In terms of individuals, Twitter is a great way for fans to follow their heroes. And it’s true – Formula 1 does need heroes. Hamilton and Alonso both have over 2 million followers, roughly 4 times more than most teams manage. This shows that fans are really interested in the drivers as people, and they should be encouraged to show more of their personality. The teams don’t seem to enjoy the same level of fan support as the drivers, perhaps because they are global companies rather than local clubs, and so there is a weaker sense of loyalty.

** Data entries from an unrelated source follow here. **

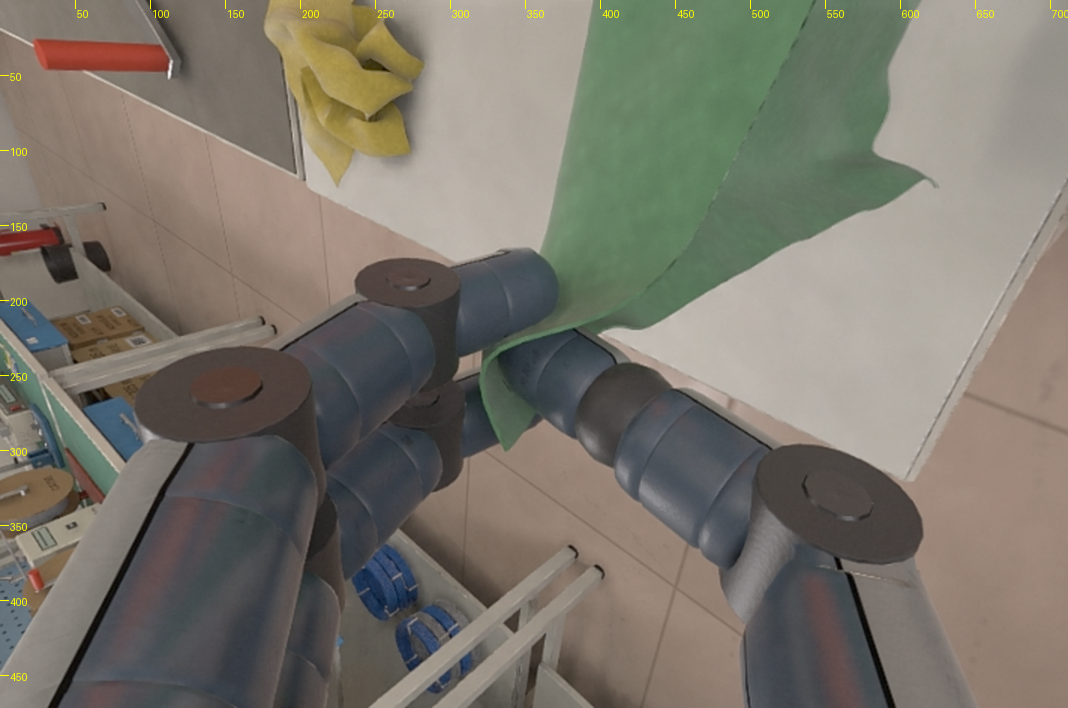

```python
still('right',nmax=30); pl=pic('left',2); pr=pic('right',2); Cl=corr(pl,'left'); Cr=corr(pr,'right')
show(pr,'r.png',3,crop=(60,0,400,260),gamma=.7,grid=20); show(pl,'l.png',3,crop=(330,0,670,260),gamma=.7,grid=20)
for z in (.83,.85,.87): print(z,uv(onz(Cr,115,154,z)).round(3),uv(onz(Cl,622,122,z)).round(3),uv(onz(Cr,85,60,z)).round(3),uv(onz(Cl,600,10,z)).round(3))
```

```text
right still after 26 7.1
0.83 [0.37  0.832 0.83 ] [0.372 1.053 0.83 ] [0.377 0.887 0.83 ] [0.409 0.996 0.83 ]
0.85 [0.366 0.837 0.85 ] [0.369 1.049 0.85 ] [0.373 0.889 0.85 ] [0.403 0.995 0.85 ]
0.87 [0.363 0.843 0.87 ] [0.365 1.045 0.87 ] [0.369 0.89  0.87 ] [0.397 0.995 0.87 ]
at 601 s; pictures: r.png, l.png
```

instagram-vs-vineNow onto Vine, the six second video app that also appears on Twitter. Whilst six seconds may seem a tiny amount of time, you’d be surprised by how much you can actually fit in. This could become an easy, accessible way to broadcast crashes, overtakes, botched pit stops etc in a manner that captures the attention and encourages you to watch the next race. Facebook allows you to embed longer clips into your post, and of course there’s YouTube as well. If the rules around posting footage are relaxed then these sites could bring in some new fans.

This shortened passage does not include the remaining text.